Aujourd’hui, Virgin propose 28 destinations exclusivement intercontinentales au départ de Londres, Glasgow et Manchester. En 2010, la compagnie a transporté sur ses 39 appareils 5,3 millions de passagers, en baisse par rapport au record de 2008 où ce chiffre s’était élevé à 5,7 millions. L’attractivité de Virgin doit beaucoup à son esprit d’innovation dans le service, qui confine parfois à l’excentricité. Un concept qui se veut le fidèle reflet de la personnalité de son PDG. Mais sa réputation et l’ensemble de son réseau en ont fait une proie de choix pour les autres compagnies. Si 49 % des parts de la compagnie se trouve entre les mains de Singapore Airlines,Virgin conserve cependant sa totale indépendance et n’appartient à aucune alliance. On a longtemps parlé d’une fusion avec bmi – qui n’est plus d’actualité – , et plus récemment, d’un rapprochement avec Delta Air Lines. L’avenir dira si Virgin pourra encore longtemps se payer le luxe de rester sans partenaire stratégique…
Parmi les autres acteurs présents sur les lignes intercontinentales, Air Europa incarne la reconversion réussie d’une compagnie à vocation purement loisirs en transporteur véritablement global. Propriété du groupe touristique Globalia, la compagnie espagnole transporte plus de neuf millions de passagers chaque année avec une flotte de 43 appareils. Membre de SkyTeam, sa principale force réside aujourd’hui dans son important réseau à destination de l’Amérique latine. Après avoir lancé en 2010 une liaison au départ de Madrid vers Lima, Air Europa a inauguré en juin quatre vols hebdomadaires entre Madrid et Mexico. La compagnie dessert également Buenos Aires, Caracas, La Havane, Cancun, Punta Cana, Salvador de Bahia ainsi que Miami et New York.
Produits affaires
En France, Corsairfly pourrait suivre les traces de son homologue espagnol. Intégré au puissant groupe de voyages TUI, le transporteur a développé ces dernières années un réseau de lignes intercontinentales qui se révèlent également attractives pour les hommes d’affaires, notamment avec la réorganisation de ses dessertes l’hiver dernier. Corsairfly offre désormais un programme plus étalé, avec une desserte à l’année du Sénégal, de la Réunion, des Antilles, de l’île Maurice, de Madagascar, de la Floride et du Canada. Sur ses avions, la compagnie propose la classe Grand Large, un produit premium qui donne également accès à des salons affaires sur les principaux aéroports et, depuis peu, à son propre salon Grand Large inauguré en juin dernier à Orly. La zone d’enregistrement dédiée aux voyageurs de cette classe a également été réorganisée.

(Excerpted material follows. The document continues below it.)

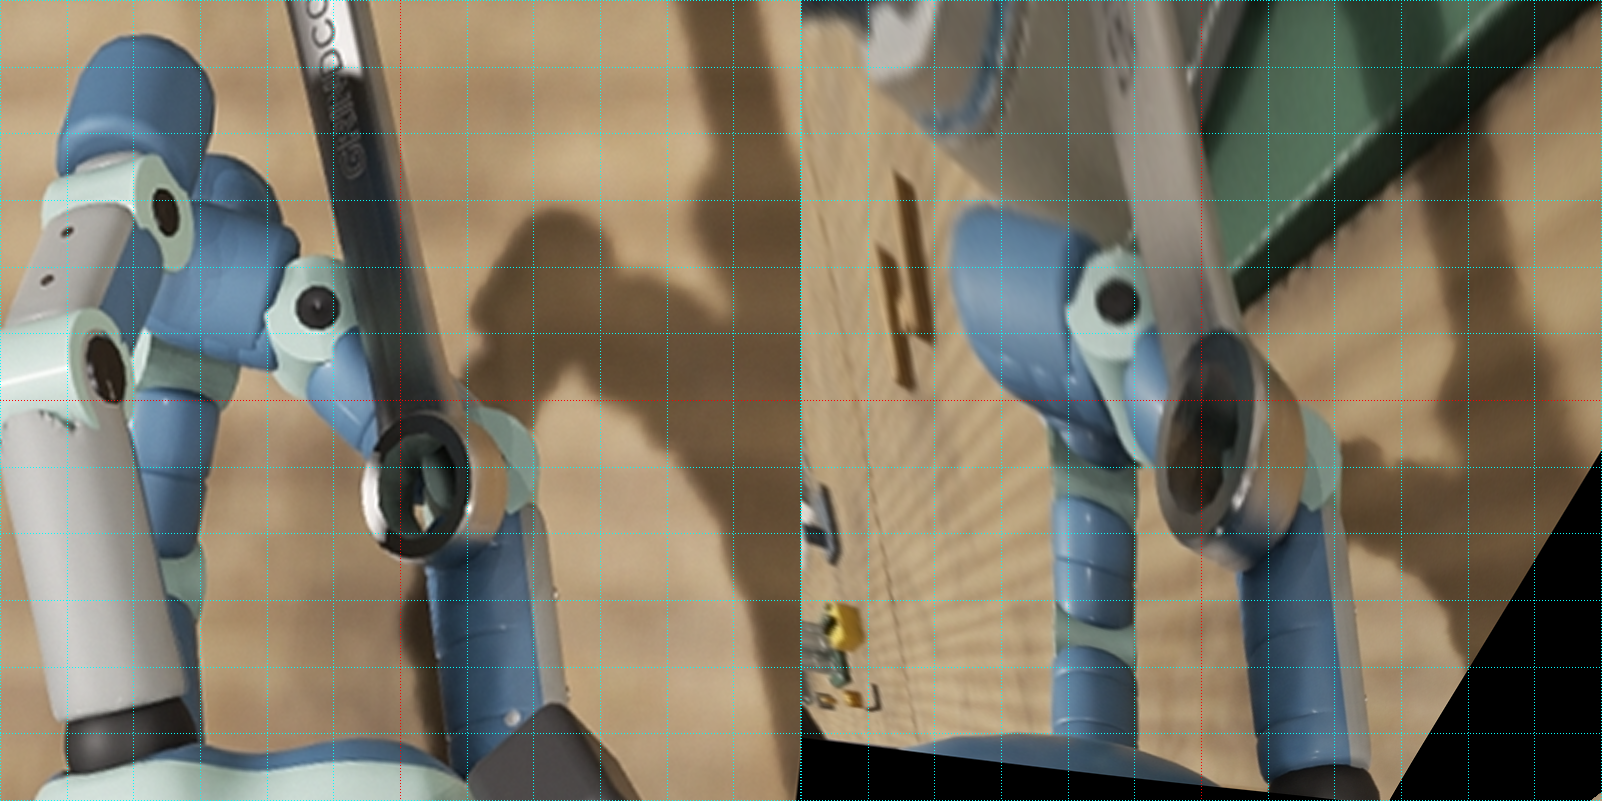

La bataille bat d’ailleurs son plein entre Corsairfly, Air Austral et Air Caraïbes sur la desserte des DOM. Aujourd’hui, sur les Antilles, Air Caraïbes est en deuxième position derrière le groupe Air France avec une part de marché de 27 % en 2010, tandis qu’Air Austral arrive à capter plus de 40 % du marché Paris-La Réunion. Les deux transporteurs proposent des fréquences quotidiennes sur leurs axes principaux ainsi qu’une classe affaires offrant de bonnes prestations. Et ces compagnies ne sont d’ailleurs pas dépourvues d’ambitions. Air Caraïbes et Air Austral comptent ainsi coopérer dans l’exploitation des deux Airbus A380 dont l’entrée en service est prévue autour de 2014/2015. Les compagnies secondaires ? Une alternative à bien considérer, d’autant que leur offre tarifaire permet généralement de réaliser des économies.